In the first week of January 2014, Europe’s biggest dairy company Groupe Lactalis SA agreed to acquire a controlling stake in India’s Tirumala Milk Products for between US$ 250 million and US$ 300 million (approximately `1,500 to 1,800 crore) according to several Indian business dailies. Lactalis, based in France’s Loire Valley, will buy shares from Hyderabad-based Tirumala’s founders, who own 80% of the company, and from private equity firm the Carlyle Group, which invested about US$ 22 million in the company in 2011 and holds the remaining 20%.

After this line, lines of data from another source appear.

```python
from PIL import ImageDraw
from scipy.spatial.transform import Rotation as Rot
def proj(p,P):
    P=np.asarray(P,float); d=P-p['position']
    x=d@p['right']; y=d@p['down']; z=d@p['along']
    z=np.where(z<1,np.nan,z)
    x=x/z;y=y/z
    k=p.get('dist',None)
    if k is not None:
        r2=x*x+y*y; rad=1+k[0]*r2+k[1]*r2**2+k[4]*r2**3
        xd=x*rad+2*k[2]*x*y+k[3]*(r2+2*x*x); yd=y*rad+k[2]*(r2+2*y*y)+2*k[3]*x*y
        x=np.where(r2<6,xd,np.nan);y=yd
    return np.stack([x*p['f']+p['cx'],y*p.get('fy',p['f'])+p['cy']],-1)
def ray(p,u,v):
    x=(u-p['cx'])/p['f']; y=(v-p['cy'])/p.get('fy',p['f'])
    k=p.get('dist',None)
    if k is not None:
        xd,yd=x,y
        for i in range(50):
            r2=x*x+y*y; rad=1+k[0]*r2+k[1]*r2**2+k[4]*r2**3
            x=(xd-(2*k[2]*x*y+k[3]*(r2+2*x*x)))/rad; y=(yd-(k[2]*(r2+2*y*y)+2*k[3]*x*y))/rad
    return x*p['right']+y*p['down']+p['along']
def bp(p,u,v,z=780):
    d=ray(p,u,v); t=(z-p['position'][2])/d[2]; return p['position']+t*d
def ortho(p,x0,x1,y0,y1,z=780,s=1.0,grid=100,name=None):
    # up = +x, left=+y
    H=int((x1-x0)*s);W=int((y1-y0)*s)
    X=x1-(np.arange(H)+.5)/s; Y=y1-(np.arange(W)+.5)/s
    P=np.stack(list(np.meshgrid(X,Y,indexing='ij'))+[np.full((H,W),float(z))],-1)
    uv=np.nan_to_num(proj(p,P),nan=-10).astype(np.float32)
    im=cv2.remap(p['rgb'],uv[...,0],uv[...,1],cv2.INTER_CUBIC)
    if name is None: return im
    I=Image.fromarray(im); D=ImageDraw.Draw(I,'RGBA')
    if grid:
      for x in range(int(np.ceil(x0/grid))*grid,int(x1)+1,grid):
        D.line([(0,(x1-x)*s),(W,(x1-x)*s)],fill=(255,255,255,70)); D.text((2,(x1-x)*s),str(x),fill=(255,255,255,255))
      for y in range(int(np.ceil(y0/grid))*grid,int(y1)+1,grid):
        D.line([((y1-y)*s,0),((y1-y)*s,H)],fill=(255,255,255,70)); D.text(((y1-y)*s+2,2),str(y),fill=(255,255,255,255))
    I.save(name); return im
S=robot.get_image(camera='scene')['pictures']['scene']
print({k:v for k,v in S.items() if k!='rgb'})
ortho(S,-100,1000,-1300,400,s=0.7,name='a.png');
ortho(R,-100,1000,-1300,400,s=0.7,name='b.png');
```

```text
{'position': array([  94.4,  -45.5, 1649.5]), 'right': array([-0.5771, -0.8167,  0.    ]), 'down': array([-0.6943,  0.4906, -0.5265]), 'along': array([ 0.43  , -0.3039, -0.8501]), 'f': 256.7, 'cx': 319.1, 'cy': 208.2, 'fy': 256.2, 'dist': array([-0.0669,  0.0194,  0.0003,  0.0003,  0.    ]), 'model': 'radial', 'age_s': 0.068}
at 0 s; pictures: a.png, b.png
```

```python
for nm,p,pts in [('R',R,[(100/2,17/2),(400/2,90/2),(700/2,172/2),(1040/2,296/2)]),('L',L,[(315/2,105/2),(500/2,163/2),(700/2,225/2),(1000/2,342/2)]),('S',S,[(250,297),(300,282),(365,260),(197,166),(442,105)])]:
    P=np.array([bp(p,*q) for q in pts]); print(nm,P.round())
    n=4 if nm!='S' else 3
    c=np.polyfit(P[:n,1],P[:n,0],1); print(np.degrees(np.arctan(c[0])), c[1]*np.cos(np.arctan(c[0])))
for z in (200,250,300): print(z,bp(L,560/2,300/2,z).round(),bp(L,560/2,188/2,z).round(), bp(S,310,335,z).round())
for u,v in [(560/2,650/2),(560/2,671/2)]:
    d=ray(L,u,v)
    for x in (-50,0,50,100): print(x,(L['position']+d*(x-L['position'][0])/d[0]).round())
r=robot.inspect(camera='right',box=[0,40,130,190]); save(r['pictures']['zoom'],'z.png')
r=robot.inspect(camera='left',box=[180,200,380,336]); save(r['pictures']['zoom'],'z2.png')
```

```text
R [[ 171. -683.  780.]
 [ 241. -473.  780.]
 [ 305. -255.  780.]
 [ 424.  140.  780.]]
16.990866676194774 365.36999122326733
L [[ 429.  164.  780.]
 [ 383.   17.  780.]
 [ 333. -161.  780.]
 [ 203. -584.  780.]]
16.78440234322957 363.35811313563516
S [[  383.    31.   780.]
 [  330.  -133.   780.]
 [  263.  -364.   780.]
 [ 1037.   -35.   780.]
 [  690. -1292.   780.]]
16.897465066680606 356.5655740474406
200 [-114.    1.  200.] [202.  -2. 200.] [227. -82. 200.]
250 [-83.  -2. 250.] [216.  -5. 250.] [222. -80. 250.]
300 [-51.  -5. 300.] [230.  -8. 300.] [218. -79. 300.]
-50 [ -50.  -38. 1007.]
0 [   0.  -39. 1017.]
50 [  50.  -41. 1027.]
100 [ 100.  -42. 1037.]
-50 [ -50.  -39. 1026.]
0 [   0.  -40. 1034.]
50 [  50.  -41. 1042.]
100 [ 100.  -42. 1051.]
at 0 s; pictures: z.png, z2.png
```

The deal will help Lactalis reduce its dependence on Europe, where it gets 60% of its revenue. India is the world’s biggest milk producer and most of its produce stays at home as a protein staple for its population. The country’s milk product exports are tiny and restricted mainly to south Asian countries. Tirumala’s sales for the financial year ending March 2013 rose 21% to `1,424 crore, according to its website. It had net income of `70 crore in the year. “The company has seven plants across South India, and Lactalis will help expand the company in both North and South India,” said Danda Brahmanandam, Tirumala’s founder and managing director as reported in business daily Mint.
Family-run Lactalis, owner of the Galbani, Lactel and President brands, is Europe’s number one dairy group in terms of revenue. It has grown through acquisitions to reach annual revenues of 15.7 billion Euros, of which Europe accounts for 60%. One of its recent high-profile acquisitions was Italy’s Parmalat group in 2012. According to data compiled by
Bloomberg, foreign companies announced US$ 15.6 billion of acquisitions in India last year, up from US$ 11 billion in 2012.